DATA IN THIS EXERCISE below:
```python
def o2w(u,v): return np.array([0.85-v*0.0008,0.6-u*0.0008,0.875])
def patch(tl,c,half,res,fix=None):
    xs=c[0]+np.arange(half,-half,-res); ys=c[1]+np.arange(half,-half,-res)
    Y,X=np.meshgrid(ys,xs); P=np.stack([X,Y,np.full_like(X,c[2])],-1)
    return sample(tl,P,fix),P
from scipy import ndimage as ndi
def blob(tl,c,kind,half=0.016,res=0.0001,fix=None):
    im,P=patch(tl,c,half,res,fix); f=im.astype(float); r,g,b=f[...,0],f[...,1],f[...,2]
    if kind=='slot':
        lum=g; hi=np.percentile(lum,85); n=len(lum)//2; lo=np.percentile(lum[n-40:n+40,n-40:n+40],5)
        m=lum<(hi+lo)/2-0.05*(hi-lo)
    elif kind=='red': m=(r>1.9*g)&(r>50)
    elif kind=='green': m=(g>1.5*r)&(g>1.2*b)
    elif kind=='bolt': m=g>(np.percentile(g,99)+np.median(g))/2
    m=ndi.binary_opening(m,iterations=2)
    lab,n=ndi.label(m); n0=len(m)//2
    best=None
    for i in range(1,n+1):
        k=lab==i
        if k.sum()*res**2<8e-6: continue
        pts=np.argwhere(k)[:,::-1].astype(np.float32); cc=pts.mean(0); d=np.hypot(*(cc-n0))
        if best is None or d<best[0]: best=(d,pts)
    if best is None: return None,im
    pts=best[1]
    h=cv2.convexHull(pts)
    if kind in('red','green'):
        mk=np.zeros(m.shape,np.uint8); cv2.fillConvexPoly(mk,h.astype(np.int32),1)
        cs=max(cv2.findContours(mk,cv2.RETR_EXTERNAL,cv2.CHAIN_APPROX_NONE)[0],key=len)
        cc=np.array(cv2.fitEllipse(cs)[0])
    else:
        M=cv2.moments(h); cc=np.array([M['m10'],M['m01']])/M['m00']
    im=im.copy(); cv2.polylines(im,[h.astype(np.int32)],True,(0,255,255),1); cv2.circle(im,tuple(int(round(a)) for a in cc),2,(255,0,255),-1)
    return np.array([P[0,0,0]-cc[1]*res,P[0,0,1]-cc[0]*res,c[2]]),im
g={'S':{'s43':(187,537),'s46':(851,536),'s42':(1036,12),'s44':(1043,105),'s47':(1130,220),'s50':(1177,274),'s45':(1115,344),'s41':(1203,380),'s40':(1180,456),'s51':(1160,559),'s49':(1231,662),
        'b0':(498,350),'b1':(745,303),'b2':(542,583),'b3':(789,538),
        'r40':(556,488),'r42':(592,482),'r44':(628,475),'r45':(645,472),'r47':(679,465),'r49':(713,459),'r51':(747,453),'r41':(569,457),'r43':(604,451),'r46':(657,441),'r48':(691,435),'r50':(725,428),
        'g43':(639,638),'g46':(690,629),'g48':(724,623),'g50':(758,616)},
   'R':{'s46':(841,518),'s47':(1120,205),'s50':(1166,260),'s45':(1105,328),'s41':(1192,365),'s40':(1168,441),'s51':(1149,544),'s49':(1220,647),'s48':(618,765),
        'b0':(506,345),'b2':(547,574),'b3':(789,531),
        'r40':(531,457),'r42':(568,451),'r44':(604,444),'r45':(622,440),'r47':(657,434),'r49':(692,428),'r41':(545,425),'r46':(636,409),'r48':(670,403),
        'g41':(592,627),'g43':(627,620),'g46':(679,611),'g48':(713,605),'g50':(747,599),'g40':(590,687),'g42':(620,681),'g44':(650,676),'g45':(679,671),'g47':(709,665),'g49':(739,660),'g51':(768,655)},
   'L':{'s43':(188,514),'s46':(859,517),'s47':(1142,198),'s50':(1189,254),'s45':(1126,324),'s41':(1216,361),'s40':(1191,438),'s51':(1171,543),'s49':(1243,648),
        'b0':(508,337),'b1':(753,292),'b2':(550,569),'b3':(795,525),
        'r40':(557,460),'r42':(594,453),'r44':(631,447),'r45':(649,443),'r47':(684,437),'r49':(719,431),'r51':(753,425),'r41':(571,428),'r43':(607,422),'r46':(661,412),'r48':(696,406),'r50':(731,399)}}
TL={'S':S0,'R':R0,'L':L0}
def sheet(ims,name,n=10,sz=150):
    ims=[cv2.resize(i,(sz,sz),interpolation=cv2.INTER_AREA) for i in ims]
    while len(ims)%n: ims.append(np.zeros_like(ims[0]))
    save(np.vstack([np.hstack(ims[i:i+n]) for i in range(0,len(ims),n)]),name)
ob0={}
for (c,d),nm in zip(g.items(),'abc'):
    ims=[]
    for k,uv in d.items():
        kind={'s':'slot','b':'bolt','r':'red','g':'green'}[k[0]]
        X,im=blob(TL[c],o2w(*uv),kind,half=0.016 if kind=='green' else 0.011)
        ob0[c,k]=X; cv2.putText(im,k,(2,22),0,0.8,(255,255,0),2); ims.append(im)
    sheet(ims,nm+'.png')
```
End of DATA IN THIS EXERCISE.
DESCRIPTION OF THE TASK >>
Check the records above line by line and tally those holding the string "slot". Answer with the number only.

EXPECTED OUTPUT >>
2